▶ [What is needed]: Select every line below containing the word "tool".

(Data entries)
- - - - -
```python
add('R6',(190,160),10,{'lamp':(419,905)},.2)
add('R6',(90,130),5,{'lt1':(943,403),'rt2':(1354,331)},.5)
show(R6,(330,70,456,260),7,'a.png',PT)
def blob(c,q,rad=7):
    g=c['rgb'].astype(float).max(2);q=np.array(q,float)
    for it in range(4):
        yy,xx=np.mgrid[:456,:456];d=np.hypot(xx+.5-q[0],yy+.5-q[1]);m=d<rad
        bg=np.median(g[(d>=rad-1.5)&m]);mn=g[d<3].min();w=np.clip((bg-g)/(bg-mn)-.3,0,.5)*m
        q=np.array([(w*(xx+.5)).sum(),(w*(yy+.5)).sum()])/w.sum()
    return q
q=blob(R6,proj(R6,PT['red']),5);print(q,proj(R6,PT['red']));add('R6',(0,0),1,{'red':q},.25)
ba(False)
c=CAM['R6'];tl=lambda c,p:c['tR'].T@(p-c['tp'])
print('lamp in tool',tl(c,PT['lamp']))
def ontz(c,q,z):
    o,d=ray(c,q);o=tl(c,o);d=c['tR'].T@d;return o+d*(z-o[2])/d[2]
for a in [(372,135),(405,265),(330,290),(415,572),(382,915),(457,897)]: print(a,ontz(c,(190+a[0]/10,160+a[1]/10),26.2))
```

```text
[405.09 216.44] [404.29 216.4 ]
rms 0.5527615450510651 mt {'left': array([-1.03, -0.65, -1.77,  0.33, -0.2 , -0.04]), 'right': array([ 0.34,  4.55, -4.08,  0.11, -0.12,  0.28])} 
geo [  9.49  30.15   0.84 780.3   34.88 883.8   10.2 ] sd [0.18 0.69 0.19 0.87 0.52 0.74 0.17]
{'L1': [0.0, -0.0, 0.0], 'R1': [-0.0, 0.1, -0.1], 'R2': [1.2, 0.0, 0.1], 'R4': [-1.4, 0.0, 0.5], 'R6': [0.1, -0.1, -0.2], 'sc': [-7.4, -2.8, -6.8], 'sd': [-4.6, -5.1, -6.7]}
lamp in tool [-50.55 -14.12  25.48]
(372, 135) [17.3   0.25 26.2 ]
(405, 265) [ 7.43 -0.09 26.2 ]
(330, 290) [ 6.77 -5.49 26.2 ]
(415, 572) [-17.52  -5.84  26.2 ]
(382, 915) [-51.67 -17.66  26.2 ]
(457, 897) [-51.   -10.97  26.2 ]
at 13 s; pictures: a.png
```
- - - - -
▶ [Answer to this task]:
print('lamp in tool',tl(c,PT['lamp']))
lamp in tool [-50.55 -14.12  25.48]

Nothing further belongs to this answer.